> This spring she is laying a good solid egg patern, but none of the eggs hatch.
The eggs may be hatching but the larvae being eaten by the nurse bees. This can happen if the queen is mated with a closely related drone. The eggs are fertilized but they are homozygous at the sex loci and turn into diploid drones instead of diploid females.
Drones are normally haploid (unfertilized). I have never seen what you describe, but naturally I have seen scattered brood which can result from a mix of worker and diploid drone eggs. The workers apparently "sense" that the drones are polyploid and reject them.

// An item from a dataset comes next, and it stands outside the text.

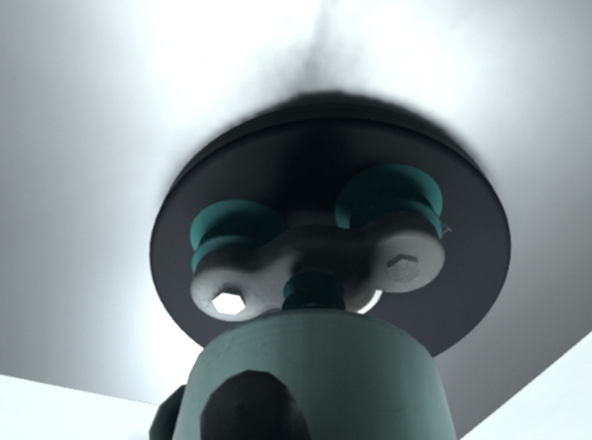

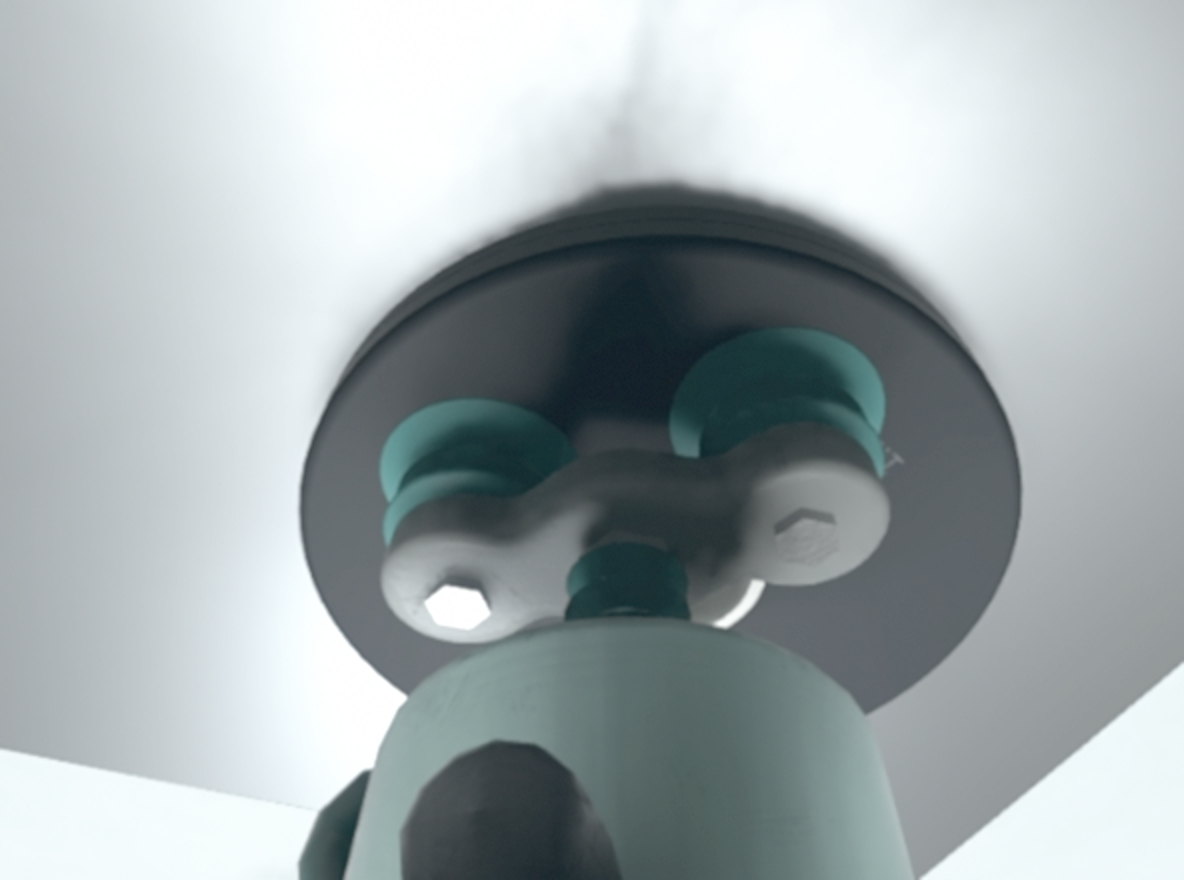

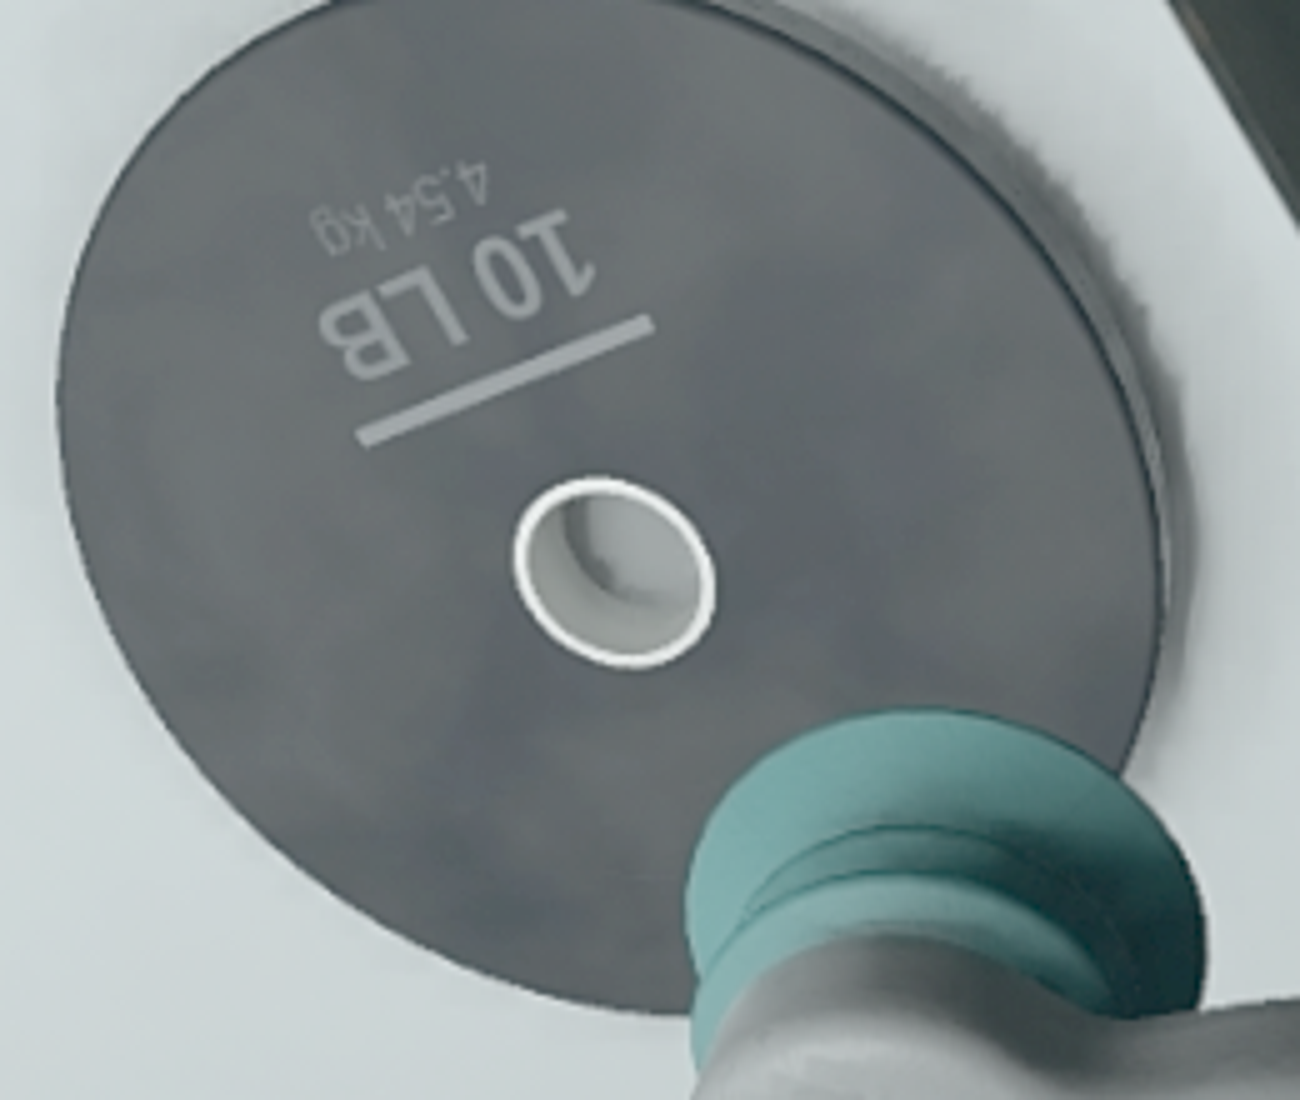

Woyke developed a method to keep them alive long enough to mature, proving that adult diploid males could occur, if they weren't aborted by the nurses, which they normally are.
PLB
Woyke, J. (1963). Drone larvae from fertilized eggs of the honeybee. Journal of Apicultural research, 2(1), 19-24.
Woyke, J. (1963). Rearing and viability of diploid drone larvae. Journal of Apicultural research, 2(2), 77-84.
Woyke, J. (1969). A method of rearing diploid drones in a honeybee colony. Journal of Apicultural Research, 8(2), 65-74.
Woyke, J. (1980). Genetic background of sexuality in the diploid drone honeybee. Journal of Apicultural Research, 19(2), 89-95.